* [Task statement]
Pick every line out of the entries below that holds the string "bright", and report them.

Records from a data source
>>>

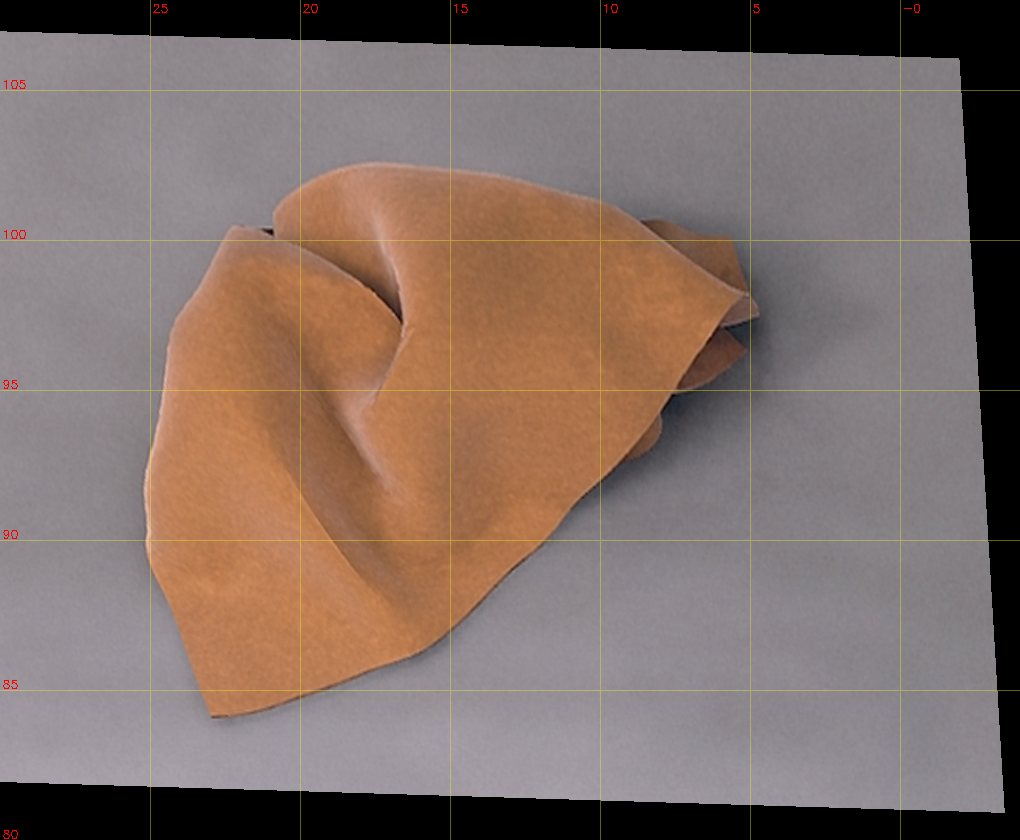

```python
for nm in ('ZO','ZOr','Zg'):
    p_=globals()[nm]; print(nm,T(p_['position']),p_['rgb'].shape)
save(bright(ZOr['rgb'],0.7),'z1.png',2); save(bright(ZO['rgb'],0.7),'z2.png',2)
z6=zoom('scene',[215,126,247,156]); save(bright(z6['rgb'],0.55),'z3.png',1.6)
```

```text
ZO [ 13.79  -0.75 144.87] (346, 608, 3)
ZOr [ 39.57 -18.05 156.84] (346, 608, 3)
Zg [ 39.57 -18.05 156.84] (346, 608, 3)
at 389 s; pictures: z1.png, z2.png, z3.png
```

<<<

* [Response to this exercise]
save(bright(ZOr['rgb'],0.7),'z1.png',2); save(bright(ZO['rgb'],0.7),'z2.png',2)
z6=zoom('scene',[215,126,247,156]); save(bright(z6['rgb'],0.55),'z3.png',1.6)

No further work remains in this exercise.